I have an experiment I have run, and I am testing for heterogeneous treatment effects (pre-registered and not fishing for any particular result!). Let's call the outcome $Y$ and the treatment variable $W$. I have two variables, each of which I think could be responsible for heterogeneous treatment effects, let's call them $A$ and $B$. These two are correlated with each other but not so much as to pose a problem with multicollinearity, and $A$ is dichotomous while $B$ is continuous. Lastly, Let's say I have a set of control variables $X$. I am using linear regression to analyze the results.
The most basic model with no heterogeneous treatment effects would be:
$Y = \beta_0 + \beta_W * W$
Another model would be using $A$ as an interaction term for heterogeneous treatment effects, and including a set of control variables I think might confound the relationship when including this interaction term:
$Y = \beta_0 + \beta_W * W + \beta_A * A + \beta_{INT} * W * A + \beta_X * X$
Testing for heterogeneous treatment effects would then be a matter of testing for a significant difference between the case where $A = 0$ and $A = 1$.
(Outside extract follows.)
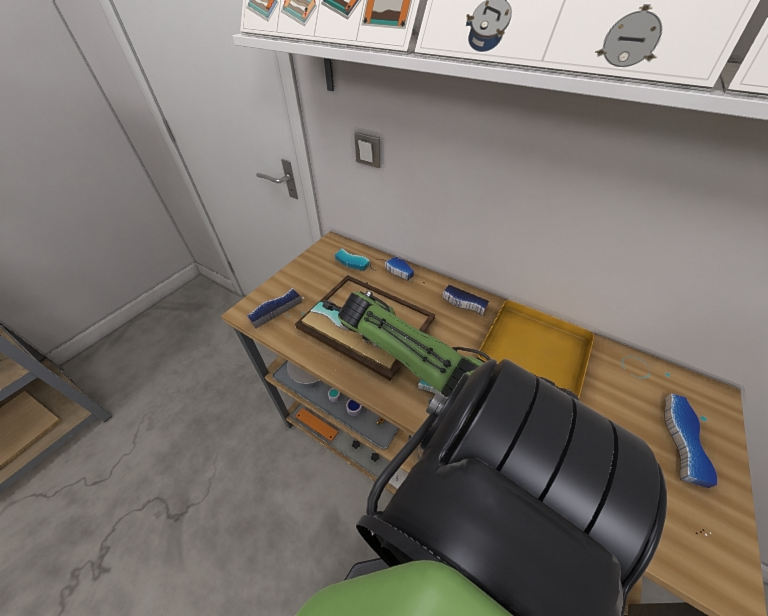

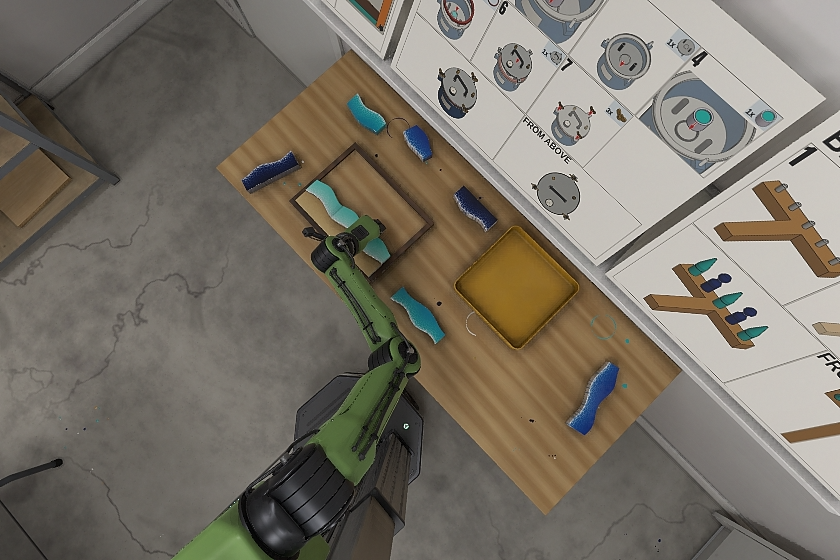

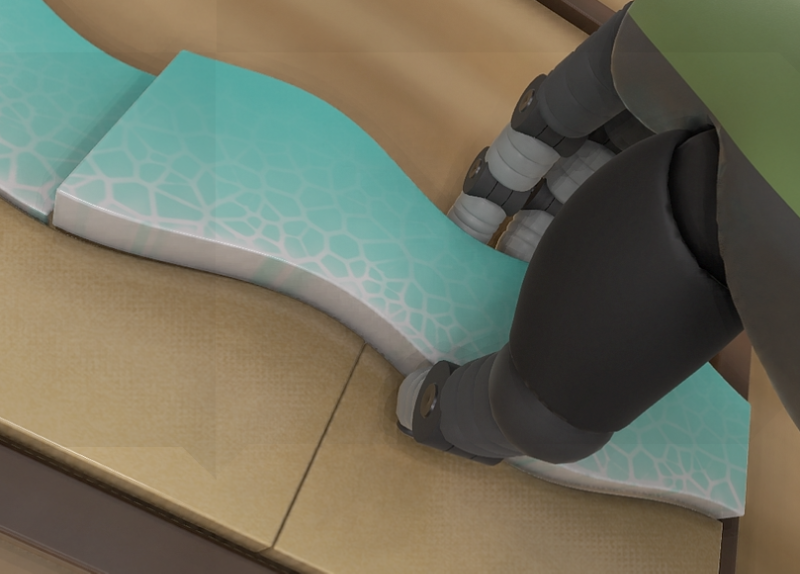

However, I am worried that any significant interaction effect I find might be due to $B$ instead of $A$. Additionally, it seems wrong to include $B$ in the control variables ($X$) because that wouldn't appropriately take the potential interaction into account. What is the best way to test for whether $B$ or $A$ is responsible for the interaction? Would an F-test be appropriate here, i.e. constructing a new model with $B$ instead of $A$, or would controlling for the other variable in the regression model be sufficient? When I do settle on one of these variables for heterogeneous treatment effects, should I include the other as a control variable?
Edit: To further clarify the question, I am mainly interested in adjudicating between A and B as potential sources of effect heterogeneity, but I'm unsure of the appropriate statistical test for doing so.